12 Maio, 2024

A situação de António Costa

Reina a maior confusão, como é costume, na interpretação das consequências do pedido de demissão de A. Costa e na sua aceitação pelo Presidente. Os comentadores políticos não sabem, obviamente, do que falam mas o que espanta são as enormidades ditas por pessoas que tinham obrigação de pensar duas vezes antes de falar. 

   O que se passou? O conspícuo A. Costa apresentou ao Presidente um pedido de demissão. O Presidente aceitou-o. Mas segue-se daí que o Governo está demitido? Vejamos. Nos termos da Constituição, a aceitação daquele pedido pelo Presidente tem como consequência imediata a demissão do Governo. É o que nos diz a alínea b) do nº1 do art. 185º. Um pedido de demissão para ter esta consequência constitucional tem de ser aceite pelo Presidente mas a sua aceitação tem ainda de ser devidamente publicada. Sem a publicação do decreto presidencial de demissão, em Dezembro ao que já se sabe, a demissão não tem efeitos. Tem efeitos políticos, naturalmente, porque deslegitima o governo, mas não tem (ainda) efeitos jurídicos. Foi assim que o Presidente deu mostras de alguma criatividade constitucional; sem violar a Constituição interpretou-a habilmente. O que fez? Adiou a publicação da aceitação do pedido de demissão ou seja, do decreto de demissão. 

   É que se a publicação daquela aceitação fica adiada para mais tarde, o pedido fica em stand by. Qual a consequência?
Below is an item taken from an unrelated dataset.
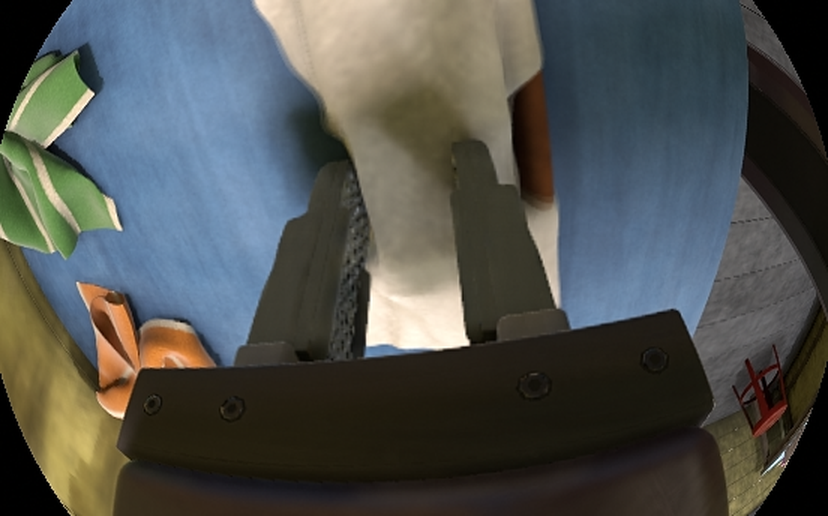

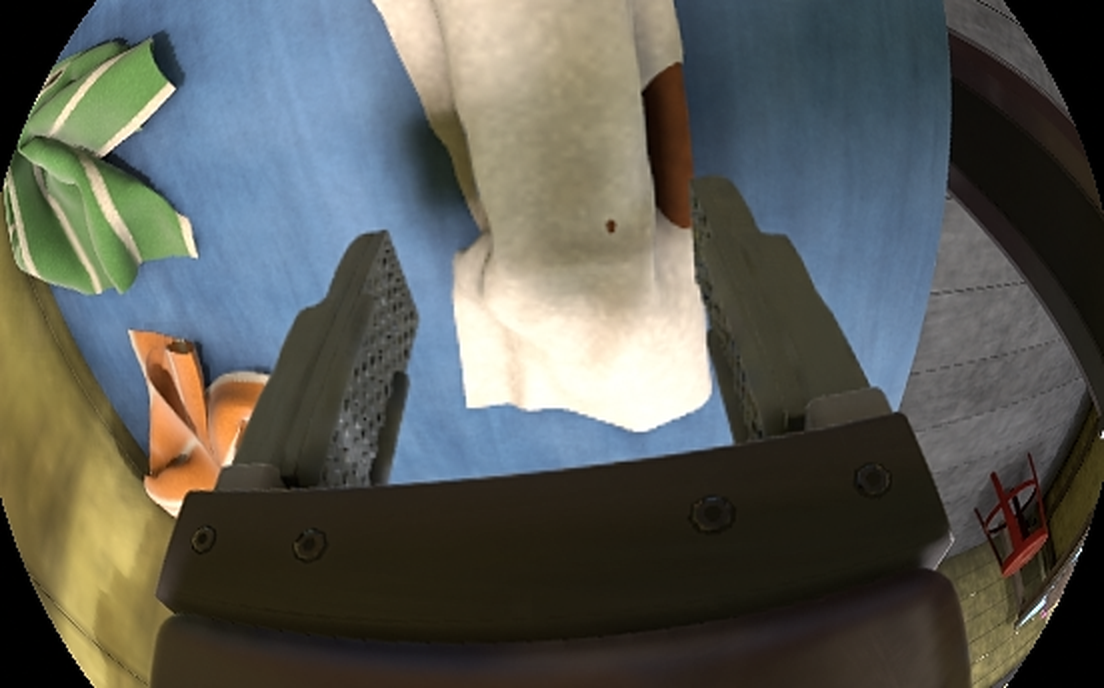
Costa fica demissionário, não demitido, e o Governo continua na plenitude das suas funções, pelo menos formalmente, o que lhe permite apresentar ao parlamento o orçamento e eventualmente outras normas a tempo de as ver aprovadas pela maioria absoluta de que o PS dispõe. O Presidente não fez um favor ao primeiro-ministro; exigiu-lhe um compasso de espera. Em vez de publicar logo o decreto presidencial (da aceitação) da demissão de A. Costa aguarda até Dezembro. A Constituição não impede que assim seja. Esperemos que o Presidente se não arrependa. 

   Uma vez publicado o decreto de demissão, e só então, o Governo é havido por formalmente demitido e entra, consequentemente, em modo de gestão corrente, conforme nos diz o n. 5 do art. 186º da Constituição. Mas até lá está na plenitude das suas funções.   

    O curioso está nisto; a AR vai ser dissolvida e foram já convocadas novas eleições. Até lá o governo de A. Costa já está em gestão corrente porque, também já se sabe, antes disso será publicado em Dezembro o decreto de demissão ou seja, a aceitação do pedido de demissão. Essas eleições darão origem a nova legislatura com a consequência da demissão do governo, de acordo com o artigo anteriormente referido. Neste caso, o governo, que já estava, porque demitido, continua em gestão corrente até à (eventual) aprovação do programa do novo governo pela AR. A. Costa será finalmente exonerado na data da nomeação e posse do novo primeiro-ministro.  

    Poderia A. Costa recusar-se a continuar a ocupar o lugar de primeiro-ministro e pedir ao Presidente que nomeasse já outro? Sem dúvida que sim. Neste caso, o Presidente pediria à maioria socialista que indicasse novo inquilino para S. Bento. Mas suspeito que exigiu a A. Costa que continuasse até ser publicada a aceitação do seu pedido de demissão. E ele, ao que se vê, não tem qualquer problema nisso. 

    Claro está que, como já referi, o primeiro-ministro com a simples apresentação do pedido de demissão fica sem qualquer legitimidade política para actuar e, por arrastamento, o seu governo. Já sabemos que isso nada incomoda o personagem que o pediu. O ruído mediático que rodeia este episódio também nada o perturba. E os ministros do seu governo aprenderam com ele. As contas já estão feitas, vão lá estar mais cerca de 5 meses; desconfio que há aí uns negócios a fechar depressa.

    Já agora, não esqueçamos que o inquérito ao primeiro-ministro é feito pelo Ministério Público mas é instaurado junto do Supremo Tribunal de Justiça, pois que por crimes cometidos no exercício das suas funções, e se for caso disso, há um regime especial para o primeiro-ministro que é julgado  apenas por aquele tribunal e não pela primeira instância. Mas ninguém se esquece que o Presidente deste tribunal disse há pouco aos jornais que a corrupção está instalada no nosso país e a alto nível. É primeira vez que tal sucede. Esta afirmação não pode ser encarada de ânimo leve.